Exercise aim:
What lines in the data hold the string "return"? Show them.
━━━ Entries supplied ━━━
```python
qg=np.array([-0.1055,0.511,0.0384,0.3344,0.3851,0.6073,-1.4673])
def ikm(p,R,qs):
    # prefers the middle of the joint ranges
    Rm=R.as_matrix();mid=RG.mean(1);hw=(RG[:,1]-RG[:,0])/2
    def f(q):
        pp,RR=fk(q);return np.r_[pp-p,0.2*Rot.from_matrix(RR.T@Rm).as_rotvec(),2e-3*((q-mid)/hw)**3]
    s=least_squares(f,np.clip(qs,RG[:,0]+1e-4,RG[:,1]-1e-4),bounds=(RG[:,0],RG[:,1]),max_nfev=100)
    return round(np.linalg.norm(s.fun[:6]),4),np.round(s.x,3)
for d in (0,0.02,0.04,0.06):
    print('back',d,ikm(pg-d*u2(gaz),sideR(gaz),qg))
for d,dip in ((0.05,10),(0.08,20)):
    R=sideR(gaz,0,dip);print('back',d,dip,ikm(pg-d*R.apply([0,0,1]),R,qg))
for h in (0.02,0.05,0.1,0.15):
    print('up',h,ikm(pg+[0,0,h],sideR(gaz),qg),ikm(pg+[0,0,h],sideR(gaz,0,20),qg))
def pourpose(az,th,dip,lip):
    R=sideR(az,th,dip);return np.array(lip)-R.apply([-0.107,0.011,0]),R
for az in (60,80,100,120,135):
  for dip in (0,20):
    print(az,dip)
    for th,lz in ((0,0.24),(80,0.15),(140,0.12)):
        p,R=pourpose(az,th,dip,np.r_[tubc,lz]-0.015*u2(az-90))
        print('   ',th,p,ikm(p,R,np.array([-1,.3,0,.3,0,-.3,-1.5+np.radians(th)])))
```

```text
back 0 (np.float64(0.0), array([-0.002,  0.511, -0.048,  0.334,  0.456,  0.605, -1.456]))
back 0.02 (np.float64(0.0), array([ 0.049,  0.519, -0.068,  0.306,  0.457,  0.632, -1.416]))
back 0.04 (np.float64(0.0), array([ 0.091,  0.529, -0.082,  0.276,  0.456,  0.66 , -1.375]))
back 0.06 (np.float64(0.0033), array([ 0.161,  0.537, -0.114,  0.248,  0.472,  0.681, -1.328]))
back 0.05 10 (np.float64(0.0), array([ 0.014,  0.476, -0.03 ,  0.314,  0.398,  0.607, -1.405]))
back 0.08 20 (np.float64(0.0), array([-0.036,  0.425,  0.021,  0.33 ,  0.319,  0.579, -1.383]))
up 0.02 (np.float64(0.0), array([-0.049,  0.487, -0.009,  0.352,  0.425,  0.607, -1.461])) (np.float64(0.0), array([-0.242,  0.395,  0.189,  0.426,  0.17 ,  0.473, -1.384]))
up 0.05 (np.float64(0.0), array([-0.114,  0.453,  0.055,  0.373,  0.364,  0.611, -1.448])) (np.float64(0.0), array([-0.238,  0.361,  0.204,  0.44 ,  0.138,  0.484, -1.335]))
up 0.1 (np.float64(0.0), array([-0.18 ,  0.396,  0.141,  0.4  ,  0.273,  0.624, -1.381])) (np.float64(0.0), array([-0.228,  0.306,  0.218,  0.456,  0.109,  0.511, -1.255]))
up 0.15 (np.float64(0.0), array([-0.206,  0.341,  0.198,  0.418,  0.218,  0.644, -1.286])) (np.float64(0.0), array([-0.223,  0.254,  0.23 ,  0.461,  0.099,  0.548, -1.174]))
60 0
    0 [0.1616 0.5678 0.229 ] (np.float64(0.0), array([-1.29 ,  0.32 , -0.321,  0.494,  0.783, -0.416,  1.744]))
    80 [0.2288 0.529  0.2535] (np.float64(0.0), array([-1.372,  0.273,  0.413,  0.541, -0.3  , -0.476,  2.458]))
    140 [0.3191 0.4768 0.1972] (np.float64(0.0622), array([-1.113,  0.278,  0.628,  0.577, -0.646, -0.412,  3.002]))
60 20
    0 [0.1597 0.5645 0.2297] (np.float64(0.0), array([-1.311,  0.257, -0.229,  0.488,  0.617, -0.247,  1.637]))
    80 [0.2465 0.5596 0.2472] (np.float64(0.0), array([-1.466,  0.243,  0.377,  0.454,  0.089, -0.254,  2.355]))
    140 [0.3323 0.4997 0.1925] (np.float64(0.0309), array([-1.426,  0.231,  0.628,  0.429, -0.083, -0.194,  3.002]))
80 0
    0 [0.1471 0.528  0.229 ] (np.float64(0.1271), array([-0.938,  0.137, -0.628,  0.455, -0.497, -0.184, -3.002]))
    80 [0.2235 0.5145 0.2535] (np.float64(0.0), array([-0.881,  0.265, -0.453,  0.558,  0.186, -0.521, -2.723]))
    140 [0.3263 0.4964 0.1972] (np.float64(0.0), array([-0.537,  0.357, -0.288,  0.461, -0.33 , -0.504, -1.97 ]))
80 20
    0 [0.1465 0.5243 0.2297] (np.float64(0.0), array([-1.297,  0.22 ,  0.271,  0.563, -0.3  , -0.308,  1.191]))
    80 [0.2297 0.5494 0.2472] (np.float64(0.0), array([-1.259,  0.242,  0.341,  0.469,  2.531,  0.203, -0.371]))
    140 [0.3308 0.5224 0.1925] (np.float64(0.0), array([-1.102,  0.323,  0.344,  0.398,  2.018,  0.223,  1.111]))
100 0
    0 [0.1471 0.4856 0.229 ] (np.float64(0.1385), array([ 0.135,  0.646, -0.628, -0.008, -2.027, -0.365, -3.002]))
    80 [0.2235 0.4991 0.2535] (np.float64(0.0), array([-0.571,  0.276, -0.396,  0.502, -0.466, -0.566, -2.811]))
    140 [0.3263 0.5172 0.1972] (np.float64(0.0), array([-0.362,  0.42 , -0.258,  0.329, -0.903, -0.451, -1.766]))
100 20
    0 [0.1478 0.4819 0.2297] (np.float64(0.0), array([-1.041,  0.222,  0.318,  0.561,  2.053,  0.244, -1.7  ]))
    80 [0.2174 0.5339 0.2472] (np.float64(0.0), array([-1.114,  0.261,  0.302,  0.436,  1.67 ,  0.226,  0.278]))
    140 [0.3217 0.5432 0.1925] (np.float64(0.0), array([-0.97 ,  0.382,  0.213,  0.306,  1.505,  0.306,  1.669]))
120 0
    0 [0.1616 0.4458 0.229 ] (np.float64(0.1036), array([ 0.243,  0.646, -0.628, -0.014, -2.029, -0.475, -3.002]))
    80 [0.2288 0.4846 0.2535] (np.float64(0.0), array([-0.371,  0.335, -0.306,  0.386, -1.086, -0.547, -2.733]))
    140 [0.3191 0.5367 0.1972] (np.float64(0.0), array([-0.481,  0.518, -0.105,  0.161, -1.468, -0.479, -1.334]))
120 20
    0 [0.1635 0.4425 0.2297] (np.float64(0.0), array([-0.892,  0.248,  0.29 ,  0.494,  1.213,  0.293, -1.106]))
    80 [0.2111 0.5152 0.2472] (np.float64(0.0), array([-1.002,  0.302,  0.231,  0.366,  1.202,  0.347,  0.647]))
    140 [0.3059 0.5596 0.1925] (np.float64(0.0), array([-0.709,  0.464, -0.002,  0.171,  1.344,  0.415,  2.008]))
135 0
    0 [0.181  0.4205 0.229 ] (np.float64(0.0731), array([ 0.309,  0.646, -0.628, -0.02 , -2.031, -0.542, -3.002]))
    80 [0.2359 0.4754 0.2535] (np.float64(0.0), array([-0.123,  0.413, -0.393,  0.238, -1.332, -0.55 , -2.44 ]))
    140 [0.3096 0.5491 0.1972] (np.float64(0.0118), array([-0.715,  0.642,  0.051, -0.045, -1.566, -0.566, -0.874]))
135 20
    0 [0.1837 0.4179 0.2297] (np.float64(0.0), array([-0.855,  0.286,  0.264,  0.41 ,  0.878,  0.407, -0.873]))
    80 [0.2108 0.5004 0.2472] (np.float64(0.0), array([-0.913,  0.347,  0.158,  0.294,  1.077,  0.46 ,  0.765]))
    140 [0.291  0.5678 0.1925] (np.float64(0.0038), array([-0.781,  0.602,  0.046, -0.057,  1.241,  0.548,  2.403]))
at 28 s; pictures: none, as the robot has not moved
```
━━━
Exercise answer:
        pp,RR=fk(q);return np.r_[pp-p,0.2*Rot.from_matrix(RR.T@Rm).as_rotvec(),2e-3*((q-mid)/hw)**3]
    return round(np.linalg.norm(s.fun[:6]),4),np.round(s.x,3)
    R=sideR(az,th,dip);return np.array(lip)-R.apply([-0.107,0.011,0]),R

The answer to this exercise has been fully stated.